Conditions at Haydock and ParisLongchamp were so fast the previous fastest-time records this century for both the Sprint Cup and the Prix du Moulin were smashed.

The British venue started off on Thursday on ground they called ‘good, good to soft in places’ and ended on Saturday on ground they called 'good' but which Timeform progressed from 'good' on Thursday to 'good to firm' by Saturday when, had they been less charitable, they could easily have called the ground ‘firm’.

Lord Allen presumably has more pressing issues in his in-tray than incorrect official going descriptions but if anything the situation seems to me to be getting increasingly out of control.

Not only was Haydock’s version of the ground significant out but they also managed to produce conditions on Saturday that heavily favoured those who stayed close to the stands' rail – as suggested by their own going stick readings – rendering the Betfair Sprint Cup much less competitive than it ought to have been.

The first four home were the quartet that raced closest to the rail with Big Mojo breaking his Group One duck that his second-placed effort in the July Cup had suggested was going to happen sooner rather than later anyway, 2024 runner-up Kind Of Blue in second confirming last year’s placings in the Champions Sprint with Flora Of Bermuda, while Rage Of Bamby took advantage of her good draw to run into an unexpected fourth place.
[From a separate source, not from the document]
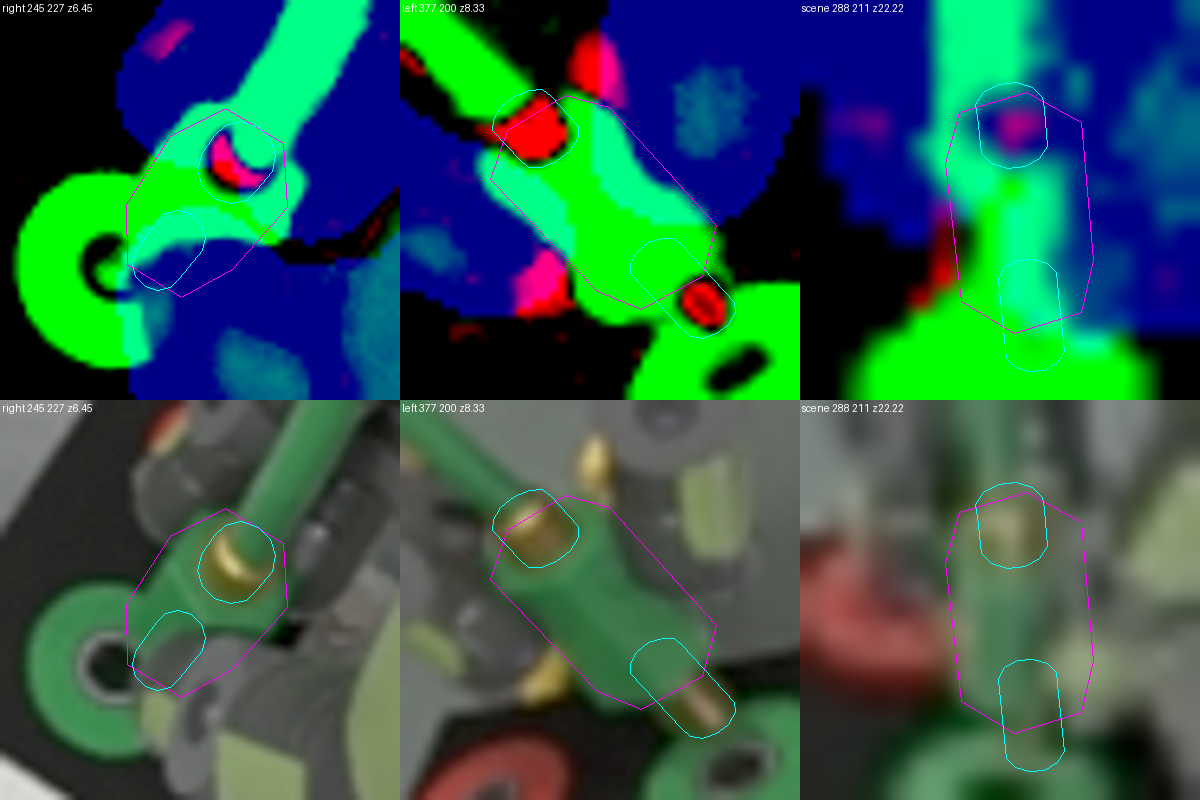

The winning time – over half a second faster than the next quickest renewal this century, Minzaal’s in 2021 – translates into a winning timefigure of 115 which stacks up well with a median of their collective bests (Kind Of Blue and Flora Of Bermuda producing theirs on much slower surfaces) and suggests the result, at least amongst those that raced closest to the rail, is not far from being the ‘right one’.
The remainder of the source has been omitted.